It’s hard to believe that Hans Christian used to play bass with artists like Sparks, Robbie Robertson, and Victoria Williams. Even though he was a classically trained cellist, he rocked out in Los Angeles when he first arrived in America from Germany in 1992. But that’s not the Hans Christian we know. He had moved to the San Francisco Bay area when we first heard of him in 1994, when he released his debut CD, Phantoms. That recording of electro-ambient chamber music hinted at the east-west fusion he’d later create with the duo called Rasa, where he married luxurious orchestrations of sarangi, tablas, cello and electronics to singer Kim Waters’ divine Hindi chants.Christian is a master of space. He creates silken ambiences that waft around seductive loops of tabla, temple bells and shakers. With just percussion and ambiences this would be an enveloping sound, but Christian adds melodies that often alternate between instruments, like the cello and sarangi on “First Light.” As one interwoven instrument creates a melodic arc, the other picks it up in mid-flight and continues in a Mobius strip of melody.

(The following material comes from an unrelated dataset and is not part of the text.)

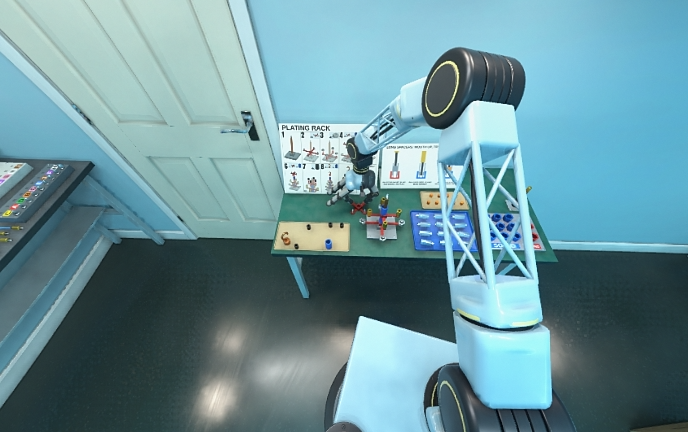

Christian’s mix of East and West is among the most subtle and refined you’ll hear. Listen to the way an acoustic guitar forms a folk basis for the languid refrain of sarangi and cello on “My Inner Ascent.” It’s ancient music from the future, especially a track like “Between Dusk and Dawn” which takes the lap steel guitar and sends it to the other side of the world, from Nashville to Mumbai in a duet with the sitara.

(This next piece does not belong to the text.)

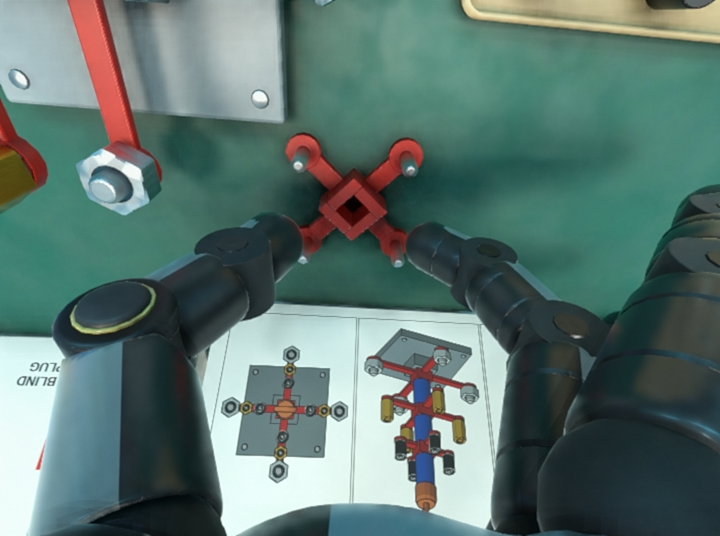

Nanda Devi is a bit more subdued even by Hans Christian’s meditative standards. Tracks like “Sunanda” are steady-state mood pieces with rippling zithers and backwards chimes. On “Eternal Spring,” an organ-like synthesizer sustain underpins a ruminating solo on the Swedish keyed fiddle called the Nyckelharpa. Christian improvises a forlorn melody made even more plaintive by the clacking action of the instrument’s wooden keys. Its medieval tone sounds like a lament for the last battle at Game of Thrones’ Castle Black.